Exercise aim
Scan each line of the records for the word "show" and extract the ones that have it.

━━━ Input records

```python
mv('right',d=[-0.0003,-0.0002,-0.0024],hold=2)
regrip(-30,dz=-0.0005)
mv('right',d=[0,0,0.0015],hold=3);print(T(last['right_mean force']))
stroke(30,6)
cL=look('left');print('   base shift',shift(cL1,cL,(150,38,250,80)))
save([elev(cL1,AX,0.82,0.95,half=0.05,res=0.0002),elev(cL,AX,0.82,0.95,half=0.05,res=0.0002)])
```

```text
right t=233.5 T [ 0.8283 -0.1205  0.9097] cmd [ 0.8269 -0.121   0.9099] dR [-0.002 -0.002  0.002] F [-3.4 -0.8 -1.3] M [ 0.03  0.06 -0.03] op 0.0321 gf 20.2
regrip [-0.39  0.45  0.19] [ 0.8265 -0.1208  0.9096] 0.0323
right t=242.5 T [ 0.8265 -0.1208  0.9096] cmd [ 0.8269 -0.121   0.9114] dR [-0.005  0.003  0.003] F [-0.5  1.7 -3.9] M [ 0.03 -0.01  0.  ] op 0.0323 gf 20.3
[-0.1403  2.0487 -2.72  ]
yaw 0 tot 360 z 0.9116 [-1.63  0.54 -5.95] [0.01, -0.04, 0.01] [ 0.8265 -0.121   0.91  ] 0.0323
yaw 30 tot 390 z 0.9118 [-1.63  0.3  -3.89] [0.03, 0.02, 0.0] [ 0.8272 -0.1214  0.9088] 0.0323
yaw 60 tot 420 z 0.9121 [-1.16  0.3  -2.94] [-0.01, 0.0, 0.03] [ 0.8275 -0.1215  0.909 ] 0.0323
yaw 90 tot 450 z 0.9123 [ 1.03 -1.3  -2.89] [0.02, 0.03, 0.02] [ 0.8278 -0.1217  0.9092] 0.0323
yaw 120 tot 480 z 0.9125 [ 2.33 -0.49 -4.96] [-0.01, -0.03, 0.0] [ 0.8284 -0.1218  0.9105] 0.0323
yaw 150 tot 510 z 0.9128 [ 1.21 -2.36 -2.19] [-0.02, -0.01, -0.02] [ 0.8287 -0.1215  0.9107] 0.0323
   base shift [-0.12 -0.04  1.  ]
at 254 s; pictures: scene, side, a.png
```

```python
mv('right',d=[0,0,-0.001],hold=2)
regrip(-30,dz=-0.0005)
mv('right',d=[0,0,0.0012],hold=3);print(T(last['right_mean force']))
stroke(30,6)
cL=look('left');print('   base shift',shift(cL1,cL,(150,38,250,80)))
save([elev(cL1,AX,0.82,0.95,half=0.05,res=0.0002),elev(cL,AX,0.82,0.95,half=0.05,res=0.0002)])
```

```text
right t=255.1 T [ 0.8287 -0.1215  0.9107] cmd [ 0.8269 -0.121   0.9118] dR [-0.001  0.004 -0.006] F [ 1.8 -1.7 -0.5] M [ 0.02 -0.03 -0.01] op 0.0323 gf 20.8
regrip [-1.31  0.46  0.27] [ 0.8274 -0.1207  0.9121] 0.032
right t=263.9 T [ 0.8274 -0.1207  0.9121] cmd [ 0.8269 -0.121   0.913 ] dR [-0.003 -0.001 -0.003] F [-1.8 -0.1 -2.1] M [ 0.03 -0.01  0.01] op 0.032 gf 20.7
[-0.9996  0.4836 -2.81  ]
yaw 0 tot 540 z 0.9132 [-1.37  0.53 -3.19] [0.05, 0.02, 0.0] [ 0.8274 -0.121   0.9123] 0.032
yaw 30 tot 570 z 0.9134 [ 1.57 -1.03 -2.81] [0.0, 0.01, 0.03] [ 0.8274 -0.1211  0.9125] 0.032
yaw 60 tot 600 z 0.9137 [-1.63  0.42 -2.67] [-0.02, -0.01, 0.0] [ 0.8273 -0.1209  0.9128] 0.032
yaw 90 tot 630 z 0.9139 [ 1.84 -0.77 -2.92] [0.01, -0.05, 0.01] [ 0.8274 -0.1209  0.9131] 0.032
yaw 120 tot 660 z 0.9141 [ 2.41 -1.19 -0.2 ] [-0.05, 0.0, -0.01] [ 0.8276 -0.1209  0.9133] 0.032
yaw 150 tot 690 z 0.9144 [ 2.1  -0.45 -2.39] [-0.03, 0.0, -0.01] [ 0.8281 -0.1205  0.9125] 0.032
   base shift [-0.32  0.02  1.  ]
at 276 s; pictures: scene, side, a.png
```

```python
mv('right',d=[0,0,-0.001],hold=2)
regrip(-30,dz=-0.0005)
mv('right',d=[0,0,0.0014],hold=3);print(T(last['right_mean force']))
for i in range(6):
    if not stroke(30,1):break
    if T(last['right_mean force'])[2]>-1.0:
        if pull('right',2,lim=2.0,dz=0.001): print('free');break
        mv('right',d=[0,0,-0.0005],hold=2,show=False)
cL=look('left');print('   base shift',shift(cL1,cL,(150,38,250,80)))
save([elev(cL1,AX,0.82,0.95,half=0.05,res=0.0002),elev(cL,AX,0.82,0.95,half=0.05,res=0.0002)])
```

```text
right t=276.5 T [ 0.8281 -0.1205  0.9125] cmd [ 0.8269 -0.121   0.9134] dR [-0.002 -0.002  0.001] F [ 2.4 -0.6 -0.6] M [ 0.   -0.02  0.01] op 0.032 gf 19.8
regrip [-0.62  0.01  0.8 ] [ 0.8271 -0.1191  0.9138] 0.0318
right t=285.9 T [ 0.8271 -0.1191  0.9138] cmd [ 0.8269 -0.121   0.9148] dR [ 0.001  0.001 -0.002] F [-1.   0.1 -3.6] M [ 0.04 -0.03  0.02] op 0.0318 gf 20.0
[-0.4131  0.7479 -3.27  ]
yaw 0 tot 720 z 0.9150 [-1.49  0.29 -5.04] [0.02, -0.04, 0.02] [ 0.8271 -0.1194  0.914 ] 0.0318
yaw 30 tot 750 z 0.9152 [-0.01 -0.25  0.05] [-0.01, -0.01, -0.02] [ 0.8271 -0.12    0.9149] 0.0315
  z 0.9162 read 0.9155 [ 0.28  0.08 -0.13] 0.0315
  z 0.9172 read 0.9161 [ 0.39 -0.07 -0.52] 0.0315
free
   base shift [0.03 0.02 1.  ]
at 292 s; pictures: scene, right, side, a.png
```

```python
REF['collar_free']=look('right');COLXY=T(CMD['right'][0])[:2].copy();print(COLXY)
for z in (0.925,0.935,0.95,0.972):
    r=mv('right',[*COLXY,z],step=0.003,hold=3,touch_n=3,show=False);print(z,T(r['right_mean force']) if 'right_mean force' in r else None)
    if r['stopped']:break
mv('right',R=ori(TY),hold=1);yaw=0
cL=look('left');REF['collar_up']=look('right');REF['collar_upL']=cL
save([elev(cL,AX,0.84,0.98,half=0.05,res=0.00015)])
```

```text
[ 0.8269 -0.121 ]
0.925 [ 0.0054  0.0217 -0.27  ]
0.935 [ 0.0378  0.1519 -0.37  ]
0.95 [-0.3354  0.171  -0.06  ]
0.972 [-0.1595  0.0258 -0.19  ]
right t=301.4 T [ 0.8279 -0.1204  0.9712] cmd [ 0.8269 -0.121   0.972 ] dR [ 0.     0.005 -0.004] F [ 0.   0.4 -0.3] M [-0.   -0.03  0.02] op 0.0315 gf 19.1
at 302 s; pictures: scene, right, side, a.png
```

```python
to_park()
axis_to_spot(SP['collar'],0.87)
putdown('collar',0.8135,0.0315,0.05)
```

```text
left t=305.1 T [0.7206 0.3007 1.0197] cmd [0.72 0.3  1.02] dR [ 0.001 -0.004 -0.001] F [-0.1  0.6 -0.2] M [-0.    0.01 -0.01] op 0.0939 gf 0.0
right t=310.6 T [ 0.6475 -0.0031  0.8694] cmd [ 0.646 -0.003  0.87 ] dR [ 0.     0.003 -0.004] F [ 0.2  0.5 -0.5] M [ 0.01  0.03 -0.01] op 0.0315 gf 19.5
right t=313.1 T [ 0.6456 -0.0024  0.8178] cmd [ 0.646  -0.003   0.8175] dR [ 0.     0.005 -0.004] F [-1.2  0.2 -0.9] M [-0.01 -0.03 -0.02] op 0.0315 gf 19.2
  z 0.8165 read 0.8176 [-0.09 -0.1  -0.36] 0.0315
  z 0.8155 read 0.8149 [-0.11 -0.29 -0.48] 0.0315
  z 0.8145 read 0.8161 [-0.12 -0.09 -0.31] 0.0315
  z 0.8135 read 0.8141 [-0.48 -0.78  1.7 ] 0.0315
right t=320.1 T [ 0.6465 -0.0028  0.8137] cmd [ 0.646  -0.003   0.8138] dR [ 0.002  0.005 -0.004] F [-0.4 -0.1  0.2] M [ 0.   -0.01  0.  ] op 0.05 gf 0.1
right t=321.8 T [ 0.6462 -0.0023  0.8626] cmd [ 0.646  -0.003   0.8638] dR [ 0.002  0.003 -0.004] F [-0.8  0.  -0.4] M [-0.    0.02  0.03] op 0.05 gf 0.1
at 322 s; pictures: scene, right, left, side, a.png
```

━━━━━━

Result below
        mv('right',d=[0,0,-0.0005],hold=2,show=False)
    r=mv('right',[*COLXY,z],step=0.003,hold=3,touch_n=3,show=False);print(z,T(r['right_mean force']) if 'right_mean force' in r else None)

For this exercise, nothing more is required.